The thing is, when you spend that long building something, you learn how it works.
No, you didn’t steal their parts, even though that’s what they accused you of.
You simply copied the basic principle. How to clean air. You took the idea, and you tweaked it with what you had. What you could do. What you could get your hands on.
And you shared your prototypes and your ideas, in the quiet of the night, with the people close to you. Because they deserved to breathe, and if you knew how to make that happen – if you were spending your life building these things for other people – couldn’t you just as well help someone else along the way?
Sure. Yes, you could have handled things…better. You could have been more secretive. You could have, in retrospect, not used your home as a lab. You could have pretended you didn’t know anything.
But by the time you were very publicly fired and all your possessions were confiscated, that seemed a bit pointless.
The last few days had been an unreal blur, going from a stagnant life to this whole mess, losing everything, being kept in a jail cell not knowing what was going to happen –
And then this.
A letter from the Assistant to the Dean of Piltover Academy. Viktor.
You’re not sure if that’s common practice, signing something this important with your first name. You hadn’t really ever been to a school like that, but at work no-one had used their first names – hell, you didn’t even use last names, everyone just had numbers, and the higher-ups had titles.

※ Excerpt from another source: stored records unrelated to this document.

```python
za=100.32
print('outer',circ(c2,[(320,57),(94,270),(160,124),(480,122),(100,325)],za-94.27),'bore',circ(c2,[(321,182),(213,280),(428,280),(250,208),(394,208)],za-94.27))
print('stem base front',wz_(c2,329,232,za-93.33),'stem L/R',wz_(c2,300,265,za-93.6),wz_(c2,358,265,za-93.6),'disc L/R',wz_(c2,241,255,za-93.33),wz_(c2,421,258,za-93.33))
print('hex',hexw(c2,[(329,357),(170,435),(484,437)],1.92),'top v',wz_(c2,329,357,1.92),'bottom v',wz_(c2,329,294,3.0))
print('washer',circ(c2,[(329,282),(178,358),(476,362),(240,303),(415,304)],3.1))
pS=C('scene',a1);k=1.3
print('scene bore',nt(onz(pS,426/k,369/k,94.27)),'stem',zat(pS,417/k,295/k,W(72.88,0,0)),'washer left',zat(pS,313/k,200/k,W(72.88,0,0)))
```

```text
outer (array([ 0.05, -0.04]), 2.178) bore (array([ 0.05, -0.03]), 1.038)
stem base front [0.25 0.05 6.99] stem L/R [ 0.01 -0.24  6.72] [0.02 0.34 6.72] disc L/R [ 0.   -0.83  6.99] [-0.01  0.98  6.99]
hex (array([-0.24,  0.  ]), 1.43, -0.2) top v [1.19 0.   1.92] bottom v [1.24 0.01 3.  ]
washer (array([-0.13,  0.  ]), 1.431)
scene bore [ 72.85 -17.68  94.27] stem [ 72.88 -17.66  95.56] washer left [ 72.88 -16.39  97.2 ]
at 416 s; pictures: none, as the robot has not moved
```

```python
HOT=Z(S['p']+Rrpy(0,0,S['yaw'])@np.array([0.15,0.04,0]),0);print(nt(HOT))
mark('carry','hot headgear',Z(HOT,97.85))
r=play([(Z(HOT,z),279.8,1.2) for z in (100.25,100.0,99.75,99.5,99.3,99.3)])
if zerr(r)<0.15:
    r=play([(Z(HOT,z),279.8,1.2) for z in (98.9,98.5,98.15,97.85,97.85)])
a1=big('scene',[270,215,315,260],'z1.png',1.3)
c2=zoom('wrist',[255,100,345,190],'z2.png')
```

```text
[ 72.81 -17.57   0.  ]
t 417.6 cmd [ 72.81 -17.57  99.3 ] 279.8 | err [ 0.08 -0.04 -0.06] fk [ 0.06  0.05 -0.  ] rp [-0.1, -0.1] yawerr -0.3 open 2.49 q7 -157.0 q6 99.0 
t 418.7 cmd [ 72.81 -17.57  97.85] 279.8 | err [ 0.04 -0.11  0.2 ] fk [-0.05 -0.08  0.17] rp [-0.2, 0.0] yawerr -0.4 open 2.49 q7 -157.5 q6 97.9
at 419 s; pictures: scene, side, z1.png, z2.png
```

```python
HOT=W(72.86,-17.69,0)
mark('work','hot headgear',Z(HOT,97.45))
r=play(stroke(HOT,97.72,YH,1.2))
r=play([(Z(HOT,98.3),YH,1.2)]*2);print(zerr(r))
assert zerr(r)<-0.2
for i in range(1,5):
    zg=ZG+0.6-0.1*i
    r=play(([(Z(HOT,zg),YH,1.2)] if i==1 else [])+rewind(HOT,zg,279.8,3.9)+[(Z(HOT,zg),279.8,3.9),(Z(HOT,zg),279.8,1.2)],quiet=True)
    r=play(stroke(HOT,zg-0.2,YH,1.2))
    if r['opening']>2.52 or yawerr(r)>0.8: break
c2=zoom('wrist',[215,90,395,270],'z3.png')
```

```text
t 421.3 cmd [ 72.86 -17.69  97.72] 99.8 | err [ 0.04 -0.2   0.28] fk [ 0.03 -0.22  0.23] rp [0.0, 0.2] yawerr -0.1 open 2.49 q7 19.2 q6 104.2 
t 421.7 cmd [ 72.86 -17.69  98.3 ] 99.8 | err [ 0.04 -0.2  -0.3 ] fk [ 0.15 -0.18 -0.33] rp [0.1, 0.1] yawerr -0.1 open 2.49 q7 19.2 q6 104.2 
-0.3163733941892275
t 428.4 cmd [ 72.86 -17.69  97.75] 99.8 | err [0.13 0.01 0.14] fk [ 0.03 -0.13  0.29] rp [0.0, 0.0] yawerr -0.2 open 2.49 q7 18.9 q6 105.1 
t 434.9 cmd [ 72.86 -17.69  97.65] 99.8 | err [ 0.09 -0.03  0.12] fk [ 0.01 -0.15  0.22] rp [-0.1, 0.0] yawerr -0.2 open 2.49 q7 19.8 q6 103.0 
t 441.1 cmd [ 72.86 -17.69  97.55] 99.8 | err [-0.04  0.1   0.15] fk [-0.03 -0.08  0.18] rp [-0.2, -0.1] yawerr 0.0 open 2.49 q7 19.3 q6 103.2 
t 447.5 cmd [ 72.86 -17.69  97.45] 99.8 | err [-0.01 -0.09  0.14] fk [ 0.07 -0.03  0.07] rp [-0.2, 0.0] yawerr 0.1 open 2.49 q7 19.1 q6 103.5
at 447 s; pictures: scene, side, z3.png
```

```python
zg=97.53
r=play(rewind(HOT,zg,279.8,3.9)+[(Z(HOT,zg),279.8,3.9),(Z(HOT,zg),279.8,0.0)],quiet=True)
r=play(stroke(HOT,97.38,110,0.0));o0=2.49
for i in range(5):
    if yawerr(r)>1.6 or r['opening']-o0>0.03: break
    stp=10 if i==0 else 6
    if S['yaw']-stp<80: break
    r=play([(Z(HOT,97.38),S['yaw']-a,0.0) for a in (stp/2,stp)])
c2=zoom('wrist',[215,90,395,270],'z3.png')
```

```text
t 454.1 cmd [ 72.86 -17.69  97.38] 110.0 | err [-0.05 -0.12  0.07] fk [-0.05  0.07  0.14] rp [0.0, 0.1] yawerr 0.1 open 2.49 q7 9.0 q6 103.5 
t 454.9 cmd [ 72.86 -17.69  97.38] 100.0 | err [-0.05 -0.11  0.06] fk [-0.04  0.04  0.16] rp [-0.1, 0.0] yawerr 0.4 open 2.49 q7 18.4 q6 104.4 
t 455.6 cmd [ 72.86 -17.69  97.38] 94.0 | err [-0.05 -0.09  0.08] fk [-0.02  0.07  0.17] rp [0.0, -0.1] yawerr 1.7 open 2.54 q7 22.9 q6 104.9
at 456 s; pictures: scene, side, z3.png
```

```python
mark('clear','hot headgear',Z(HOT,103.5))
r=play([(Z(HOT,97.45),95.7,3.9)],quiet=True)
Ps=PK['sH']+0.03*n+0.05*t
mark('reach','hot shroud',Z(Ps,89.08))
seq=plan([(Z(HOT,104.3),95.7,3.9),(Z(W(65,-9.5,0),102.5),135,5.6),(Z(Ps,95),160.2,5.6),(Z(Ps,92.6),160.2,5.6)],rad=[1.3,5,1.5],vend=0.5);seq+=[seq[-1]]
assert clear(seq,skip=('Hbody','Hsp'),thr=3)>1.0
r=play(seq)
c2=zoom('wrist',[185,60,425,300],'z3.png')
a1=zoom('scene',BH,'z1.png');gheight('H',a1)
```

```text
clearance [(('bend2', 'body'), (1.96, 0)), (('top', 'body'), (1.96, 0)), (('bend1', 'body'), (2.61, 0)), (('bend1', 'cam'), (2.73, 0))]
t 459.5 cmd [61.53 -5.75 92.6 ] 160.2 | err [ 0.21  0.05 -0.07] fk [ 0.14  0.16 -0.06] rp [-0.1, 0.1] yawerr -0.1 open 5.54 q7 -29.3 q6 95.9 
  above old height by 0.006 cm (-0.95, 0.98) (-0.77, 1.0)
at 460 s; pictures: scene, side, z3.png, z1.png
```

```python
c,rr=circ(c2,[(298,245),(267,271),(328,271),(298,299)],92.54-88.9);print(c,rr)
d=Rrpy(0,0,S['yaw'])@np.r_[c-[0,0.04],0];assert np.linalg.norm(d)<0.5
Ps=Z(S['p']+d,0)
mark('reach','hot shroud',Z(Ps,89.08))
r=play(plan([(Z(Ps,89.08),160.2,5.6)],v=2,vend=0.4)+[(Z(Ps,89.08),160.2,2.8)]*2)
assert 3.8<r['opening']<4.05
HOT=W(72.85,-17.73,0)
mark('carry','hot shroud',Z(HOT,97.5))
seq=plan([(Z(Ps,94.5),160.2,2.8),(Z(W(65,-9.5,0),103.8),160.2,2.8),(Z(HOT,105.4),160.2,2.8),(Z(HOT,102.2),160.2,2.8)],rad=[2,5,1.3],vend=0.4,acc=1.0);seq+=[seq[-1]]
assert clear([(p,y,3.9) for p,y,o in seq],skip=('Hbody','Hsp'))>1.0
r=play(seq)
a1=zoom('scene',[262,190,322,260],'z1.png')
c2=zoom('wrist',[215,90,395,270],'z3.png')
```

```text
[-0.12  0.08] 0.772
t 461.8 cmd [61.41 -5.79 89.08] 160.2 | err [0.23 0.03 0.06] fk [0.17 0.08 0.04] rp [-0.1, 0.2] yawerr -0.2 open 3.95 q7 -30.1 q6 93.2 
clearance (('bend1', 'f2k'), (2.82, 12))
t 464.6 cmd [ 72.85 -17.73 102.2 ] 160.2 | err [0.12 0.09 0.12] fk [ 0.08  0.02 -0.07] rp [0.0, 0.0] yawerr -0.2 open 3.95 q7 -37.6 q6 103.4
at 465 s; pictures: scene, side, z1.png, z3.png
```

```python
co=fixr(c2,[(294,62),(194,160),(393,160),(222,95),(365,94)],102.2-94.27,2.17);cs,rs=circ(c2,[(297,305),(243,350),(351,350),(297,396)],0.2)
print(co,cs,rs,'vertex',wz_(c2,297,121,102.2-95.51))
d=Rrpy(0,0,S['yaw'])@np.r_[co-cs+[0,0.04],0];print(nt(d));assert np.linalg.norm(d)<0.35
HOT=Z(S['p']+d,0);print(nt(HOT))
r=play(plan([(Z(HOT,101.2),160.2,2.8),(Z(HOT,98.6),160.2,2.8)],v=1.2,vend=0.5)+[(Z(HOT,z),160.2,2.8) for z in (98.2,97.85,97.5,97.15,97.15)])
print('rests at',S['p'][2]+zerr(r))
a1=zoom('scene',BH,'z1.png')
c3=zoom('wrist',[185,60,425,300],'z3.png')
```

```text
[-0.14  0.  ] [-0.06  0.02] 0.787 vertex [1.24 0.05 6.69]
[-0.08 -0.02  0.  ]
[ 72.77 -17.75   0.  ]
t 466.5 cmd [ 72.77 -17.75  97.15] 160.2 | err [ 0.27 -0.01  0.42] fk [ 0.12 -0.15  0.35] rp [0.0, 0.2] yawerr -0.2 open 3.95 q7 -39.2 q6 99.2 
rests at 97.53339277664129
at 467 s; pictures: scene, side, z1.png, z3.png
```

There was something tempting, something incredibly human in the idea that maybe this was how things worked in Piltover. Maybe Viktor, the Assistant to the Dean, was just Viktor. Maybe you’d get to just be a person, too, instead of a number on a list, a cog in a machine.
It’s a careful, quiet, fragile sort of hope, but you can’t keep it from taking root in your chest.
When you read the letter, you half don’t even trust its contents. You keep waiting to wake up, find out this was just a dream, or worse, find that you're awake but that the letter was actually meant for someone else and not you. Have all this newborn hope be suffocated.
But you keep looking at the letter, and it keeps having your name on it, and you continue being exactly as awake as you've been all day.
It is real.
You’d never even been up there, nevertheless been invited.
You didn’t know much about how things in Piltover worked, but you were under the impression that the Academy was…important.
One of the shiny places that had never been a part of your world. One of the places you’d never thought you’d get to touch.
Except. Except now, you weren’t just invited, you were accepted into the Academy. You hadn’t even applied, and you were accepted.
A part of you kept thinking it must be a mistake, or even worse, a trap of some sort, even though that didn’t really make sense.
The letter had your name on it.
And something – or someone – had gotten you out of your path to Stillwater.
And now you were being asked to attend the Academy.
That was something you never thought you would do – could do – but now that the opportunity was offered? You didn’t even need to consider it.
Your life in Zaun had gone up in flames, and you were more than ready to leave all of it behind.
You didn’t have a job, you didn’t have a future, you didn’t really even have a home anymore now that everything in your lab had been taken.
And this felt like an offer at a fresh start. A new life. A way out.
So you pack what little you had left, and you leave, holding the letter tightly, like a lifeline.